Nevertheless, several limitations should be acknowledged. First, although the pQTL study profiled 4,483 plasma proteins, the SOMAmer-based detection platform does not capture the entirety of the plasma proteome. As a result, proteins not covered by this assay may also contribute to MASLD susceptibility and progression, but remain unexamined in this study. Second, our analyses were restricted to individuals of European ancestry. While this design minimizes potential confounding due to population stratification, it also restricts the applicability of the results to other ethnic groups. Future research involving diverse populations and larger sample sizes will be essential to validate and extend these findings. Third, case ascertainment relied on administrative ICD codes rather than uniform imaging, biopsy, or laboratory criteria across cohorts. This approach enables large-scale analyses but can introduce residual phenotype misclassification and cross-cohort heterogeneity, potentially attenuating true associations or inflating uncertainty.
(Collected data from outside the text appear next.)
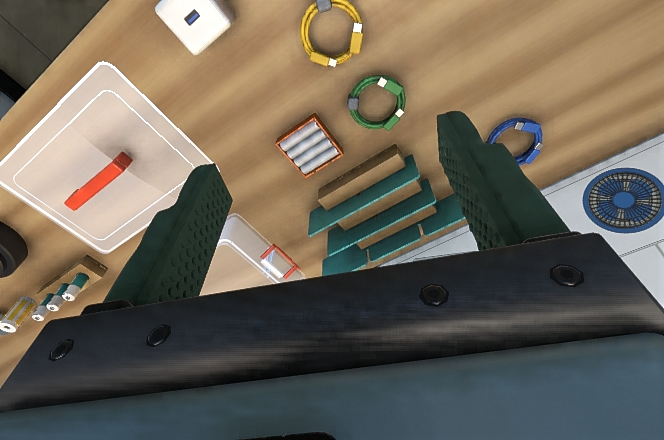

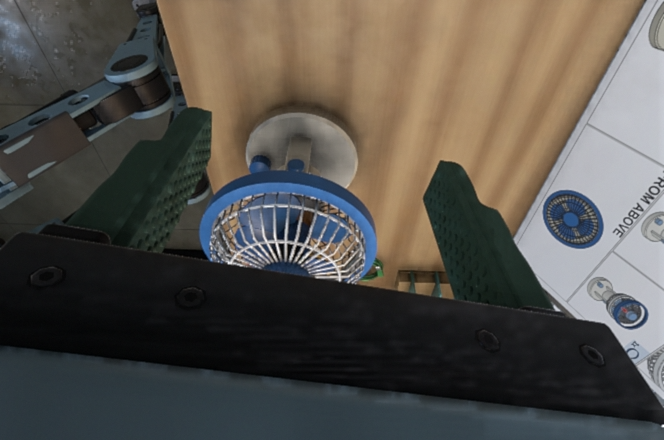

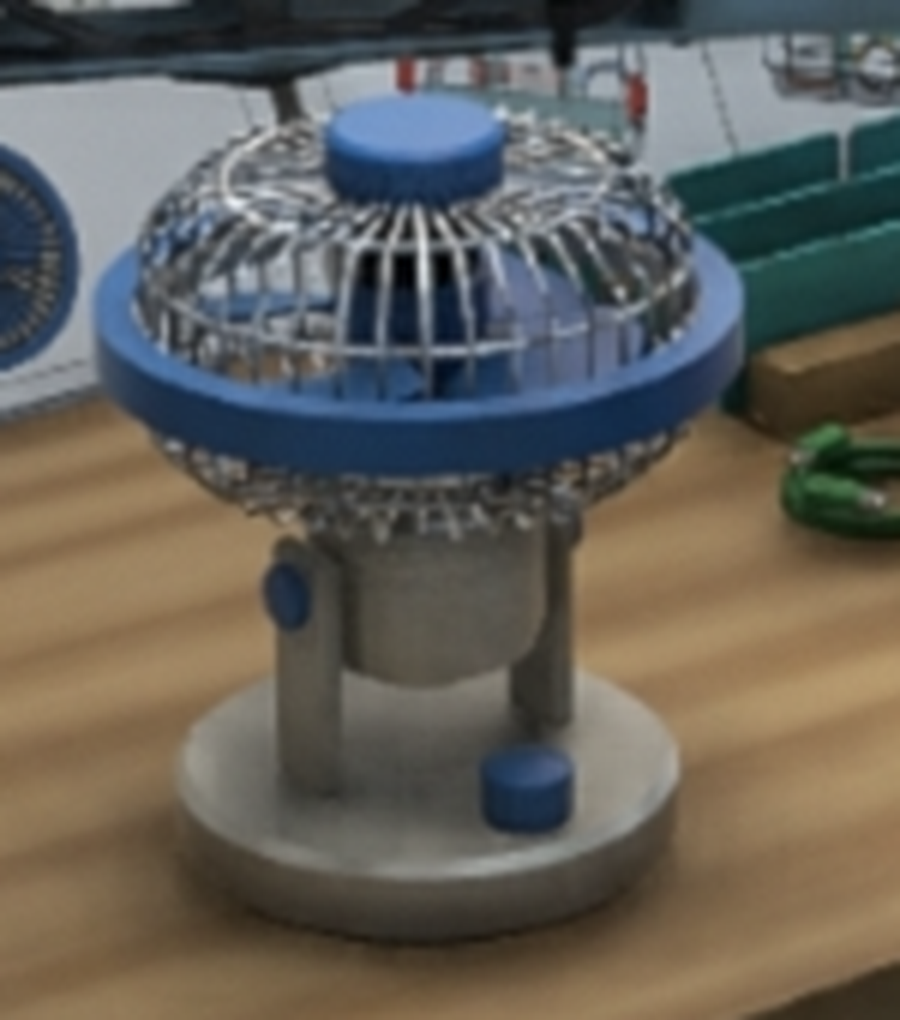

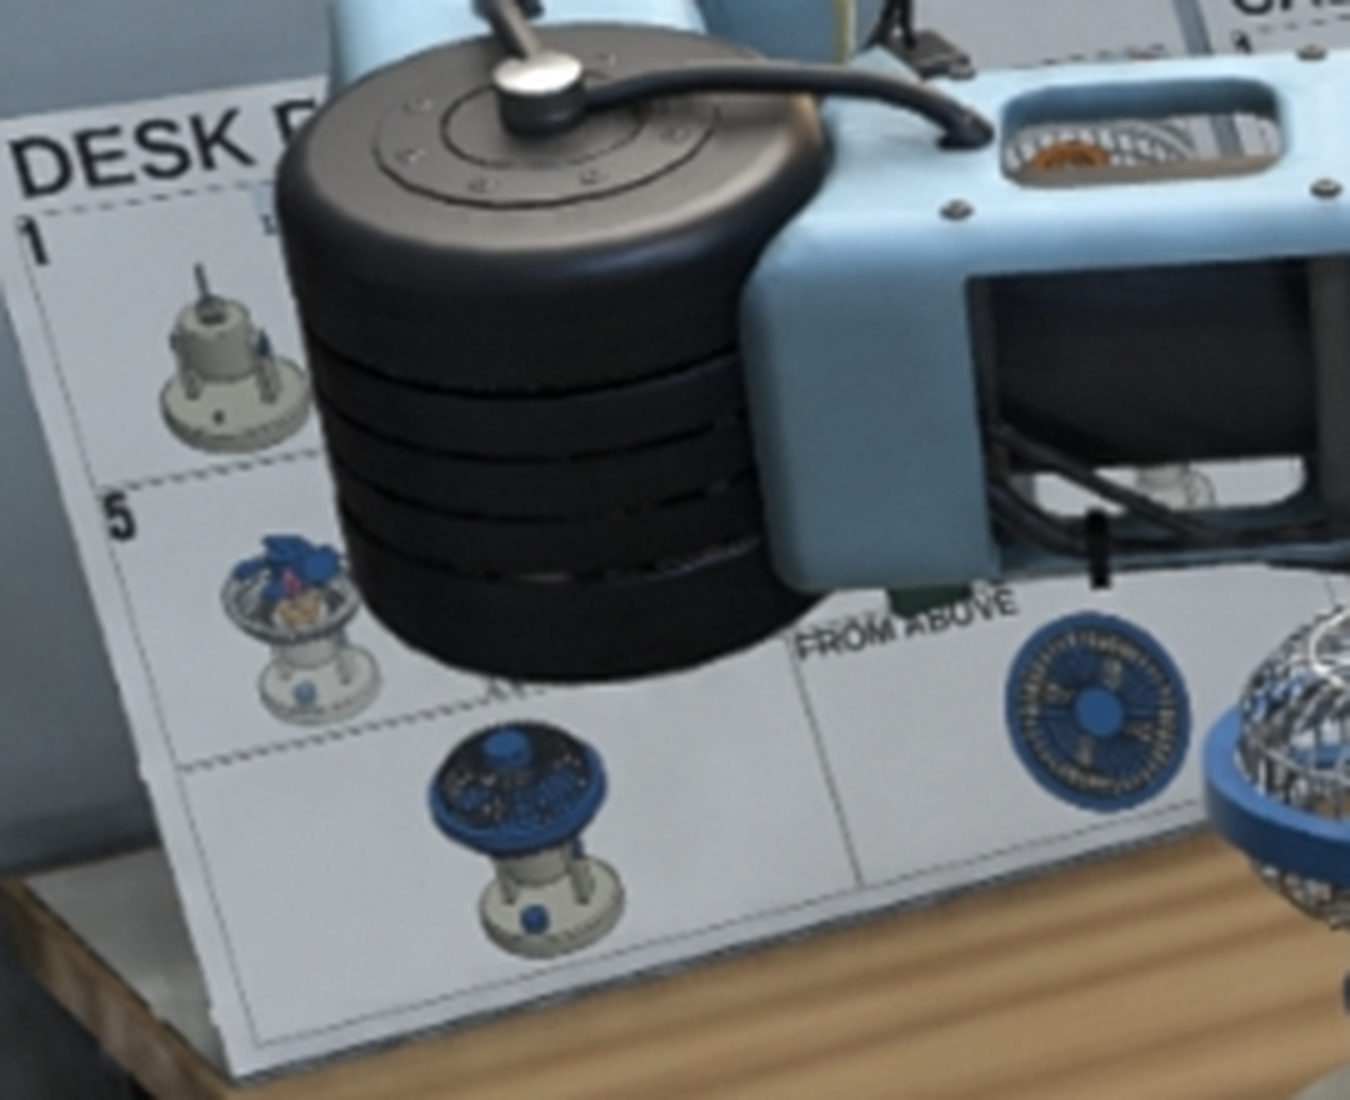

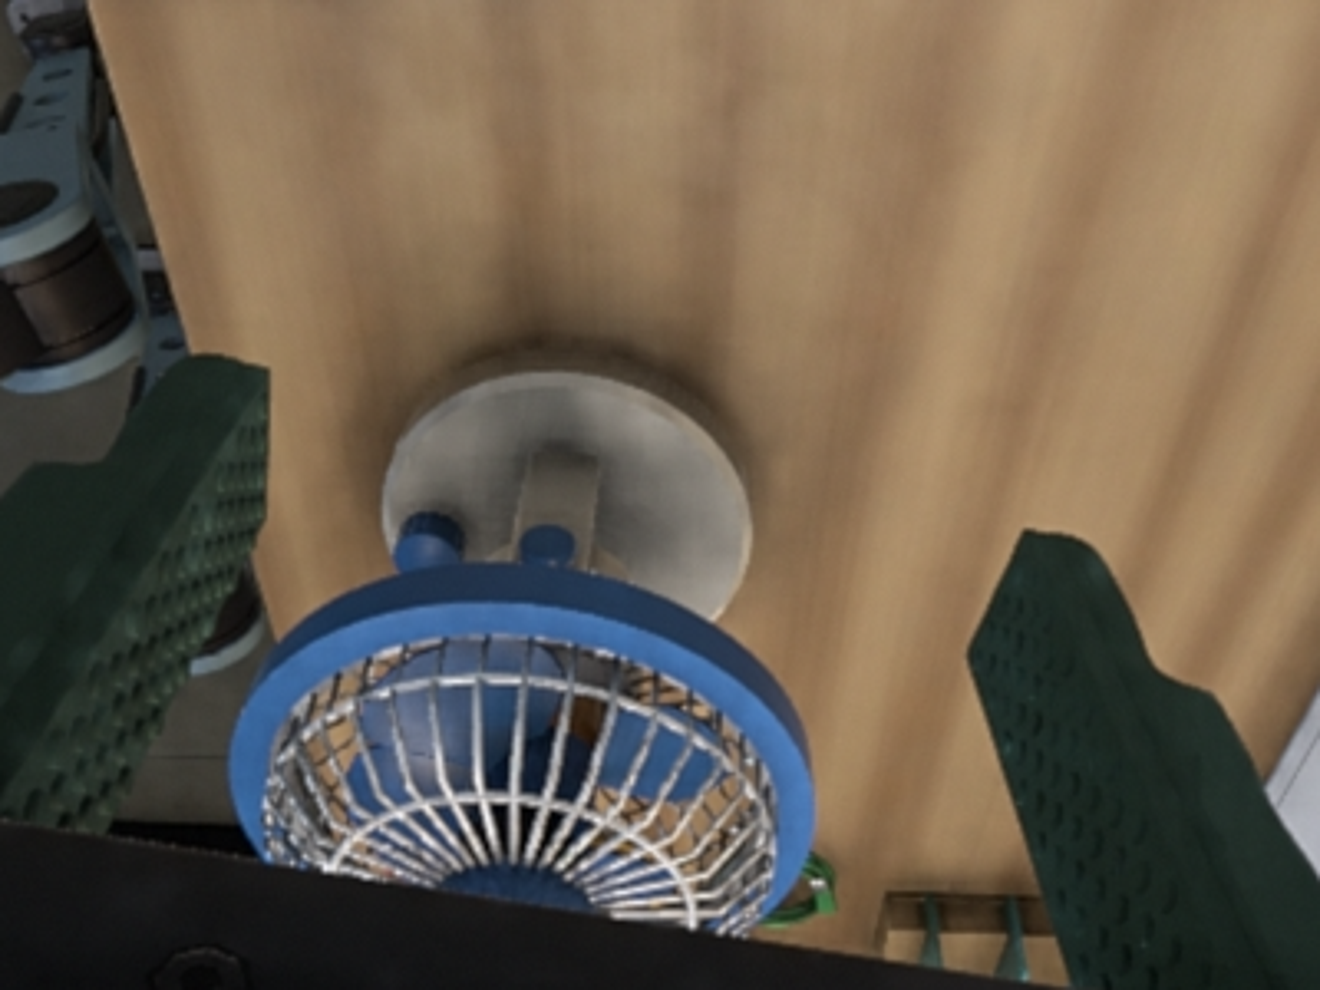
Lastly, Changes in plasma protein levels may reflect compensatory responses, shedding/clearance dynamics, tissue redistribution, or disease activity and therefore do not, by themselves, establish druggability or causality. Accordingly, our protein findings are hypothesis-generating and require follow-up validation, such as pathway-level mechanistic studies in liver-relevant cell and animal models.
Conclusion
5
In summary, this study identified three plasma proteins—NCAN, EPHA2, and APOE—that were significantly associated with MASLD risk in the discovery cohort. Among them, NCAN demonstrated the strongest and most consistent evidence, with replication in an independent validation dataset. MR analyses supported a causal relationship between NCAN and MASLD risk, and Bayesian colocalization further provided suggestive regional overlap linking plasma NCAN protein levels to disease susceptibility. These findings highlight NCAN as a promising therapeutic target for MASLD.